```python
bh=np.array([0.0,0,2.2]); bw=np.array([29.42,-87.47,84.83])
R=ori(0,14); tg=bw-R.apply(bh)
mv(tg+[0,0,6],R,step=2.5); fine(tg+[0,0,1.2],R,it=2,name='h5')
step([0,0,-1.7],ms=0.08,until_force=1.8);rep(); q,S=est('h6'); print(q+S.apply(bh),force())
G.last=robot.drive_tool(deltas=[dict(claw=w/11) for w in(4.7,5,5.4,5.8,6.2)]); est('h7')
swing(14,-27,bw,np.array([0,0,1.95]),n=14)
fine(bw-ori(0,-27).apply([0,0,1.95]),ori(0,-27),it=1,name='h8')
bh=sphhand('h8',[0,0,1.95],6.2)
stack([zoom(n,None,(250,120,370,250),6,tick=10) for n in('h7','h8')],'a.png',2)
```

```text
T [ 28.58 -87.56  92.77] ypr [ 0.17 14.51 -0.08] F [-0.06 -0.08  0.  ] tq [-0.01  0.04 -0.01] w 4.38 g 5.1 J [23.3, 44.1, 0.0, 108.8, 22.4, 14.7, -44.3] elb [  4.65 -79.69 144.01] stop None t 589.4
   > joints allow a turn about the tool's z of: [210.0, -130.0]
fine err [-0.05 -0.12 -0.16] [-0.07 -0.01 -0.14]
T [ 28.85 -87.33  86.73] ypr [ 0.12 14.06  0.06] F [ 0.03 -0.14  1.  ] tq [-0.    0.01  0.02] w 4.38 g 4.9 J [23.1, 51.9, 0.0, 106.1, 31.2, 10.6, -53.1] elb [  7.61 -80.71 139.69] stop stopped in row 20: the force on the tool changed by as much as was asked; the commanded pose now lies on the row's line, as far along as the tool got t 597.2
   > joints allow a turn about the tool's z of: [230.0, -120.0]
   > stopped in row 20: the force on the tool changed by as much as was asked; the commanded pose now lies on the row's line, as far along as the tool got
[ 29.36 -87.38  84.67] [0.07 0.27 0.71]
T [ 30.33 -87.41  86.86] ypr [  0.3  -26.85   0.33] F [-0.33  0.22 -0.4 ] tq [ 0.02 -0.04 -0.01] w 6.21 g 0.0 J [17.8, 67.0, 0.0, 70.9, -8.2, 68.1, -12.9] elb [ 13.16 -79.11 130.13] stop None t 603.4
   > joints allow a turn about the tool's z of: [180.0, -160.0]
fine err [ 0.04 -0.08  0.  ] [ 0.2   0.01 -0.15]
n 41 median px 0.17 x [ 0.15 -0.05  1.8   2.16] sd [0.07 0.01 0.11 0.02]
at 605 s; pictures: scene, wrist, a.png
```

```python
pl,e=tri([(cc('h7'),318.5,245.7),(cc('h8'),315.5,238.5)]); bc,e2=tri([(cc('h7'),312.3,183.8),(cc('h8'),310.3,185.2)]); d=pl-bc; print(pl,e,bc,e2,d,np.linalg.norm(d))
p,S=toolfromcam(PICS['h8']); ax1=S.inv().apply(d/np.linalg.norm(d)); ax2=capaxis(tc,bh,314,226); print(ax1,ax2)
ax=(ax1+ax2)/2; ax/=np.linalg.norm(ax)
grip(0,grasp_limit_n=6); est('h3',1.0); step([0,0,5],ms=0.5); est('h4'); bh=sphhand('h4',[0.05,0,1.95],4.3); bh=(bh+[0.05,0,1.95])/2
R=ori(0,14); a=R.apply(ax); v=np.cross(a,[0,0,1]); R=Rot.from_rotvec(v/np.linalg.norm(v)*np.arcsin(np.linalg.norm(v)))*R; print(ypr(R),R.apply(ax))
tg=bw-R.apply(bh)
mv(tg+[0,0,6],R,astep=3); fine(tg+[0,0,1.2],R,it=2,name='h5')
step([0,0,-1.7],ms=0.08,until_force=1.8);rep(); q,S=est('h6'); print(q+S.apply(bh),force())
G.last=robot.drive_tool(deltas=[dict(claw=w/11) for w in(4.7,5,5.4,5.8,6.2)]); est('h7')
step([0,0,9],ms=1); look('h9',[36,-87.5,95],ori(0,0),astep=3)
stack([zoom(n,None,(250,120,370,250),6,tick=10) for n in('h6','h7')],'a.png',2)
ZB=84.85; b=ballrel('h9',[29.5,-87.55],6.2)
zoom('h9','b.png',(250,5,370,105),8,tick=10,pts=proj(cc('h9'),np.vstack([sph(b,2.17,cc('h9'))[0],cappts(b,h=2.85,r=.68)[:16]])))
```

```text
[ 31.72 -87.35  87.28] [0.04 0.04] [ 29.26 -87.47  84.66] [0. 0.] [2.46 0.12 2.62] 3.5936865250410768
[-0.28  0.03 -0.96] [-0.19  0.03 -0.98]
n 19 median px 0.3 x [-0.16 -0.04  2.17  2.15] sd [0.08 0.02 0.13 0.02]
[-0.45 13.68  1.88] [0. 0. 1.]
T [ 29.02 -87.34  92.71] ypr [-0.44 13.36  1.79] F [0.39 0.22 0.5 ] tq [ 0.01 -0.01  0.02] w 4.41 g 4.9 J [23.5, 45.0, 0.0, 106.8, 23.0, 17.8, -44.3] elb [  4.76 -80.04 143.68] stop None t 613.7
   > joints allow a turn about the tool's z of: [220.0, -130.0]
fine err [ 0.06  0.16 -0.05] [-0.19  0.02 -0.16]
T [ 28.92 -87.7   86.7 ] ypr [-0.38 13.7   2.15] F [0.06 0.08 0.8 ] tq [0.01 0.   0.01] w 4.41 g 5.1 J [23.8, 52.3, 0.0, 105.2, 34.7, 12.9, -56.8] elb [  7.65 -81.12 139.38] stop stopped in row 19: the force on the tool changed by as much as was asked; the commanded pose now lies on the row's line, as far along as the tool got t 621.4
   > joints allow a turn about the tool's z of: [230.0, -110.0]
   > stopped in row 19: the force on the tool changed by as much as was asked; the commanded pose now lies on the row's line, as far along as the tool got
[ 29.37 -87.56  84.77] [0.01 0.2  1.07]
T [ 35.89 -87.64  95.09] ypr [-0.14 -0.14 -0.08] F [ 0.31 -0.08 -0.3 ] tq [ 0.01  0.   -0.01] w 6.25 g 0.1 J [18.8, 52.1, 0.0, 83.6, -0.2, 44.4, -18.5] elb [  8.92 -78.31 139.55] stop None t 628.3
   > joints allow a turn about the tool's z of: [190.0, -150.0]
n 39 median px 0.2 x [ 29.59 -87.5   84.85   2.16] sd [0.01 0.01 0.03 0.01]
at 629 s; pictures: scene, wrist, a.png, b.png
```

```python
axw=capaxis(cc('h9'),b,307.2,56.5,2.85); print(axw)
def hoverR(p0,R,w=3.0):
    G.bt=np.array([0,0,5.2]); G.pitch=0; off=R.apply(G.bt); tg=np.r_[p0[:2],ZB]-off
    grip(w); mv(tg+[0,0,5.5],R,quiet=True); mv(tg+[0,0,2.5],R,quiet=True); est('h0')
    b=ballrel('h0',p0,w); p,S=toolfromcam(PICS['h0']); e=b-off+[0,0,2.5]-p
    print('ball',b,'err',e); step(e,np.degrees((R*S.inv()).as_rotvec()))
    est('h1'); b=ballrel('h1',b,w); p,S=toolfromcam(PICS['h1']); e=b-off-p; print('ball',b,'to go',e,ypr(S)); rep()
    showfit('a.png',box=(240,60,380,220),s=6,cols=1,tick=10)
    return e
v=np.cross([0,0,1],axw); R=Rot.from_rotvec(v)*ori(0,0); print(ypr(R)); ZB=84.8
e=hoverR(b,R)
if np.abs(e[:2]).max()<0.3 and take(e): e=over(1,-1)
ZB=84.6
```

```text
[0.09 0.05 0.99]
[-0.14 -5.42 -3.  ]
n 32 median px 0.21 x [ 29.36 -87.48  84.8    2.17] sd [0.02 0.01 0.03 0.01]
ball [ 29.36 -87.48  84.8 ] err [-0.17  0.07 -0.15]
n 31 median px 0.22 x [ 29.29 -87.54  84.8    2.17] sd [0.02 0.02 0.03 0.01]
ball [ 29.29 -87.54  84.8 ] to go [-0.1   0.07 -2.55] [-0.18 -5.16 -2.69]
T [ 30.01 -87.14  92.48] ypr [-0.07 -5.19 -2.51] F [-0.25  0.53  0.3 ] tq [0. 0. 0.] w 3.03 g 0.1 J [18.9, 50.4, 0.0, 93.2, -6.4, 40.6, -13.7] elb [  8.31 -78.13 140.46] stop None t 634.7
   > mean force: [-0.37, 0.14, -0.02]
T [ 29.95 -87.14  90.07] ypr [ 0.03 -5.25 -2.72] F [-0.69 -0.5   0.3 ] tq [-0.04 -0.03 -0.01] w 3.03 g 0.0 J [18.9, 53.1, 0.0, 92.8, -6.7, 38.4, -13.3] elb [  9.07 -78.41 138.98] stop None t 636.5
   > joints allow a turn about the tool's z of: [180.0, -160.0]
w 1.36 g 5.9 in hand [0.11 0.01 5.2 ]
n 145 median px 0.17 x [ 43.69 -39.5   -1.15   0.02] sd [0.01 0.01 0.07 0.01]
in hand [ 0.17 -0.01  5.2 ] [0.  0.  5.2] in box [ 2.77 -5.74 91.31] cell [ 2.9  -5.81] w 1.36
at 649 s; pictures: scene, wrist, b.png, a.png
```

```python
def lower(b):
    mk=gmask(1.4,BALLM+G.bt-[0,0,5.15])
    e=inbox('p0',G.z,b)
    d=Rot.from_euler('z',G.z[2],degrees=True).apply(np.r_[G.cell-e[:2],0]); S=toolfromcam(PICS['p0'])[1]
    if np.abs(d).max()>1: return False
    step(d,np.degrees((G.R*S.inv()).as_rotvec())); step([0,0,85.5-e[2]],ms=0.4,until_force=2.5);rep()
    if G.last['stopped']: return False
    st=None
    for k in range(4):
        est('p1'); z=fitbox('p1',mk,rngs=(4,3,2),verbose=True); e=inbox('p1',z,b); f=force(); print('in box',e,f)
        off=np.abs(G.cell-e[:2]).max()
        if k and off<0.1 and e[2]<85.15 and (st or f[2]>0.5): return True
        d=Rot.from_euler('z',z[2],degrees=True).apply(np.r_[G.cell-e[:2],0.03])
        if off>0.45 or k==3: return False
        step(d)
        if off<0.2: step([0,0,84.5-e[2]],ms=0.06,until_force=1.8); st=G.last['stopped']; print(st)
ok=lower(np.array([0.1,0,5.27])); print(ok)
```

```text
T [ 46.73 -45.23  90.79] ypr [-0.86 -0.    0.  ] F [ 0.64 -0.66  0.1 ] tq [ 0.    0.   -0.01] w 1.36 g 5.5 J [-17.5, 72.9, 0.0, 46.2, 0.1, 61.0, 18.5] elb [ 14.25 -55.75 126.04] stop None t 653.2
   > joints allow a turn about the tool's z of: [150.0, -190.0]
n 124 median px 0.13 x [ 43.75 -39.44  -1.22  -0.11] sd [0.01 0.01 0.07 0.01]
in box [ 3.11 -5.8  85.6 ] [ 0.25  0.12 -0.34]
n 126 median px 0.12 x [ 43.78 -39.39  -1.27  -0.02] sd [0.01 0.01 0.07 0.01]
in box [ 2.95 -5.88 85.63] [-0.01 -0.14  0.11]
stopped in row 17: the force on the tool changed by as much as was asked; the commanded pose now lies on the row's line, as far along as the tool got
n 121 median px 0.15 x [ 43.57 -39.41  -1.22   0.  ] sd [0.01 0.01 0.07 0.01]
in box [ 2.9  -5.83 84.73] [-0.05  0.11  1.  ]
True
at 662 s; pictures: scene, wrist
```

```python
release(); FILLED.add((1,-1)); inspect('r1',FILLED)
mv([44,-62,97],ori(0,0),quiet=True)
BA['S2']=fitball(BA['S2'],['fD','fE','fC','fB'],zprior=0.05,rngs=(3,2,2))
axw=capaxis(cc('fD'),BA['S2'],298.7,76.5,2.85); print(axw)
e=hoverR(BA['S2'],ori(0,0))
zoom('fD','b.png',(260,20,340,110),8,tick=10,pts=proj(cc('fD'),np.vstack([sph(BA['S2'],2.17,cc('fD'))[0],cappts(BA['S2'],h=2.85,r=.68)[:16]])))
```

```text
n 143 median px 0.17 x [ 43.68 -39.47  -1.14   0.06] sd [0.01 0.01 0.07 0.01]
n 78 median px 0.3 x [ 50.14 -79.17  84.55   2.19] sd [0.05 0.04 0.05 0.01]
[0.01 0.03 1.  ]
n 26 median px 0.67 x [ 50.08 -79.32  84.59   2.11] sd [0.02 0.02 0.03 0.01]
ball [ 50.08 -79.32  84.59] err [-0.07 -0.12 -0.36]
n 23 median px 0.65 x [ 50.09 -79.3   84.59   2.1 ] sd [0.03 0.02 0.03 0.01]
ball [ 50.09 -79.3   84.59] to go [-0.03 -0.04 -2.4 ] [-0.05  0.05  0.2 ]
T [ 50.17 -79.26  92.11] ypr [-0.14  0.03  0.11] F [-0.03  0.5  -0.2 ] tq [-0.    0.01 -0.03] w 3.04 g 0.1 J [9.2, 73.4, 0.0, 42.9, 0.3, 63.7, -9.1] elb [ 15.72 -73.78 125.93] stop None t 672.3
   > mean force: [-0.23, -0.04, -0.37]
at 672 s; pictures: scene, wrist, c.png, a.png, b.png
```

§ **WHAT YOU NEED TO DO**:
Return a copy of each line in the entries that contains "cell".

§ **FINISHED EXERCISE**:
in hand [ 0.17 -0.01  5.2 ] [0.  0.  5.2] in box [ 2.77 -5.74 91.31] cell [ 2.9  -5.81] w 1.36
    d=Rot.from_euler('z',G.z[2],degrees=True).apply(np.r_[G.cell-e[:2],0]); S=toolfromcam(PICS['p0'])[1]
        off=np.abs(G.cell-e[:2]).max()
        d=Rot.from_euler('z',z[2],degrees=True).apply(np.r_[G.cell-e[:2],0.03])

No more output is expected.